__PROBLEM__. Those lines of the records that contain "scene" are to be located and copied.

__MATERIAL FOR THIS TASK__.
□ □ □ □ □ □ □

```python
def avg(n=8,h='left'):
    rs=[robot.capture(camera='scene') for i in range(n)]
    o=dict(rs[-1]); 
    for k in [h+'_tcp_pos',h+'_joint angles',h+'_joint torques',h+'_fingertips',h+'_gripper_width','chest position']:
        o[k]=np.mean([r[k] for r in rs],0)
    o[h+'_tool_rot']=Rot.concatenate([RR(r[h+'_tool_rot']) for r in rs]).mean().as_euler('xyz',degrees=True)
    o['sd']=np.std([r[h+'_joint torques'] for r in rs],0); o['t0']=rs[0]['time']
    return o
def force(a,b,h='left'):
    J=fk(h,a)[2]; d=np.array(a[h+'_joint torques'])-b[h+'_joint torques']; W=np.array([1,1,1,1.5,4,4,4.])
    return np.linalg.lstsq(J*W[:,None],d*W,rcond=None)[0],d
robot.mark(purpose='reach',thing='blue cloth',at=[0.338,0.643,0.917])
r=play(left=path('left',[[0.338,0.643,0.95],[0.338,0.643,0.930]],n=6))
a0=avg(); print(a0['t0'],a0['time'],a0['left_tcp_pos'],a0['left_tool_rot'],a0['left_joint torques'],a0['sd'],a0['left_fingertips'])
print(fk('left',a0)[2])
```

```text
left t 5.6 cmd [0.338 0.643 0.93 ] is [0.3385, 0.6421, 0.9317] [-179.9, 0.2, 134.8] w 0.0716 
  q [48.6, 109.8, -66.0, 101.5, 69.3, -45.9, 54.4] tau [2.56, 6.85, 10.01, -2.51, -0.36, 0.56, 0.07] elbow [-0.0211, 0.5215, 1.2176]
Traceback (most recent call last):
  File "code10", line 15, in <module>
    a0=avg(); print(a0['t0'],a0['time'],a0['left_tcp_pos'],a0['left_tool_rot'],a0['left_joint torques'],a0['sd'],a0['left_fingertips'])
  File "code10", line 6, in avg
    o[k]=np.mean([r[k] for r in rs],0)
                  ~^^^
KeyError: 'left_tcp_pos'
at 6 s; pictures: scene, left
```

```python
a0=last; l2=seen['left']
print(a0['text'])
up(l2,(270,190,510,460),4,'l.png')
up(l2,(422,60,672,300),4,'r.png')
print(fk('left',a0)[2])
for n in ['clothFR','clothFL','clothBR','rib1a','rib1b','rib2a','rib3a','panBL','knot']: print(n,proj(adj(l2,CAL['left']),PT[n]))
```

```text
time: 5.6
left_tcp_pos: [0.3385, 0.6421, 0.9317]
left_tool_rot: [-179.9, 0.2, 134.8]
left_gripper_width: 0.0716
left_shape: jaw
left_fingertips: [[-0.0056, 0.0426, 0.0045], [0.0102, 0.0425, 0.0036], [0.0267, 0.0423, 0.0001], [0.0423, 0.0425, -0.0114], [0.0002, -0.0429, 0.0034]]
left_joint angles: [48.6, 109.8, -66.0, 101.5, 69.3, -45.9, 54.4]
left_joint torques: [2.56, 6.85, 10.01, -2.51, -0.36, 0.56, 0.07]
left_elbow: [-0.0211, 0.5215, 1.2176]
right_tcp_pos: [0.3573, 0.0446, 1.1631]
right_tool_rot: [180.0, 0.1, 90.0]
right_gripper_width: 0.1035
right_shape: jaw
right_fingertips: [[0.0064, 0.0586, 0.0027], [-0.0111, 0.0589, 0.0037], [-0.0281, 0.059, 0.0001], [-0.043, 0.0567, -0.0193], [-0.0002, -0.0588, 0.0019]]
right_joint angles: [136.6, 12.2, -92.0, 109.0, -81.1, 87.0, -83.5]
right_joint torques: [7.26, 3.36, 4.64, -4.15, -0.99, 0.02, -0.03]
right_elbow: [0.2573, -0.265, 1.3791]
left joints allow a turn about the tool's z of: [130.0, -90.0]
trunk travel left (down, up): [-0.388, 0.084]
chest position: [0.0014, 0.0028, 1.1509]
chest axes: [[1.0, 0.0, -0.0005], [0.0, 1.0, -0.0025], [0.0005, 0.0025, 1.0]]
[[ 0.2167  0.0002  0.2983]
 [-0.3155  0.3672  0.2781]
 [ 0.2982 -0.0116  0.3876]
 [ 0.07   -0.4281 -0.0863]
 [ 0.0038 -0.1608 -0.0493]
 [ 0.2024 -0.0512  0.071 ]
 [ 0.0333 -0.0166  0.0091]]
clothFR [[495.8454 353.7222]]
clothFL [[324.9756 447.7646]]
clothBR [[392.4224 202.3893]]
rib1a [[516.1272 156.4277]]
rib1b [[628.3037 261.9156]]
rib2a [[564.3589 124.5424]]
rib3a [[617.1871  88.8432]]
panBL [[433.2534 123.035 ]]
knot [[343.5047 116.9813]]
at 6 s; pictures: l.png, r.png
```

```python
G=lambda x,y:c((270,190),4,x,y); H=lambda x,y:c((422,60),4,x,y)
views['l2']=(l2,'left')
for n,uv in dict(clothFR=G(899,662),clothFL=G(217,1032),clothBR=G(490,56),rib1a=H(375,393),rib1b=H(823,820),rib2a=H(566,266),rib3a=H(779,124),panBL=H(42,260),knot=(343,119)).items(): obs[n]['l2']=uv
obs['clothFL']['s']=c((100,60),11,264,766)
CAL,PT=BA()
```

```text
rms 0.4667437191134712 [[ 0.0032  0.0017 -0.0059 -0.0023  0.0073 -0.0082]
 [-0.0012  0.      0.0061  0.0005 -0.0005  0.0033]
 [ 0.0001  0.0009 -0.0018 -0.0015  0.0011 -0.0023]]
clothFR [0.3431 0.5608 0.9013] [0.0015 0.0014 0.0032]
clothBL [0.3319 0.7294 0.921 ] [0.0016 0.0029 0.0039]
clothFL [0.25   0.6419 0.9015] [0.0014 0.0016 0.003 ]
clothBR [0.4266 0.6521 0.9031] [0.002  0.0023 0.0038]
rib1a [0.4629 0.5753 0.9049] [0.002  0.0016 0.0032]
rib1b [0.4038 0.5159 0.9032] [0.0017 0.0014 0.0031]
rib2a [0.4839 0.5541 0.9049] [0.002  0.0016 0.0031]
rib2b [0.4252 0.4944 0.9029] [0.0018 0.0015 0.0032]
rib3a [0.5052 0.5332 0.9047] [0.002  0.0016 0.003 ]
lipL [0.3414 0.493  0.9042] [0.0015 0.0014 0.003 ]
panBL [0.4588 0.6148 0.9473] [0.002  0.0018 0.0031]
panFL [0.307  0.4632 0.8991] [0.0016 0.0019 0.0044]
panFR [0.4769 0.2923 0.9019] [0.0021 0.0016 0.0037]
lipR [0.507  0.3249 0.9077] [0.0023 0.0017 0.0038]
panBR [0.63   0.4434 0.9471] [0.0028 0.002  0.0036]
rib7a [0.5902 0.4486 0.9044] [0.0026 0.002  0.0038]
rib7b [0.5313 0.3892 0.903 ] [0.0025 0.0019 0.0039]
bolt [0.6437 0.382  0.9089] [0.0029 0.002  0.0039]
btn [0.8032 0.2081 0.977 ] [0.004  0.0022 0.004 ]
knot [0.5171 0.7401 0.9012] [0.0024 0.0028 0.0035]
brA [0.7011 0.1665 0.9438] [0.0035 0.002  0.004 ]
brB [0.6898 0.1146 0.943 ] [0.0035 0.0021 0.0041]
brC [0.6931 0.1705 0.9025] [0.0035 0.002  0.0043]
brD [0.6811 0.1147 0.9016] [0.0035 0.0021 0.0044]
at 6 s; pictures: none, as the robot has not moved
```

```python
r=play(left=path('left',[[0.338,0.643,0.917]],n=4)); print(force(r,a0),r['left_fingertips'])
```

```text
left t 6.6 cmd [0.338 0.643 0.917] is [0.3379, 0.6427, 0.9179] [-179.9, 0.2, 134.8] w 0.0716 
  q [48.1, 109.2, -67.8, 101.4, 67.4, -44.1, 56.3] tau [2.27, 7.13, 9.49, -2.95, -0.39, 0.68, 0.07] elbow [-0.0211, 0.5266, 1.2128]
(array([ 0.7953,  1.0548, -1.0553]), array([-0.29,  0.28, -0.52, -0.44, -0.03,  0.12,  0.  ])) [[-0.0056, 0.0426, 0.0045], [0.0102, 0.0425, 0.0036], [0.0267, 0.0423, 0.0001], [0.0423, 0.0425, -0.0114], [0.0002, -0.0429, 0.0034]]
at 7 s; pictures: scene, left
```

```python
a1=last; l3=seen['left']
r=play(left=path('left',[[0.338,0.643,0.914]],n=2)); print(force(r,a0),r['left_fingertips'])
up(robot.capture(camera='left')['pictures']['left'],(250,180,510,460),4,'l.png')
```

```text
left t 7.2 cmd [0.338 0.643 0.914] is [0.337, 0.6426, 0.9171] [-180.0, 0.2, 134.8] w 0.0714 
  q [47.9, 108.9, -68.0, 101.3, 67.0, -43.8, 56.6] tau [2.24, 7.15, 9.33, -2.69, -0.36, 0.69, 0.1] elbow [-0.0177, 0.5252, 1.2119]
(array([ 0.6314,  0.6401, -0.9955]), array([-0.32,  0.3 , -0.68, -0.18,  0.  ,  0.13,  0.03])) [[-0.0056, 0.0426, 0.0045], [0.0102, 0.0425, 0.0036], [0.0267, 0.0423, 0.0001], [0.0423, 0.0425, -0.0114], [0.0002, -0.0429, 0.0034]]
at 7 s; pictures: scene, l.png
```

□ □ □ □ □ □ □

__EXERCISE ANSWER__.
    rs=[robot.capture(camera='scene') for i in range(n)]
at 6 s; pictures: scene, left
at 7 s; pictures: scene, left
at 7 s; pictures: scene, l.png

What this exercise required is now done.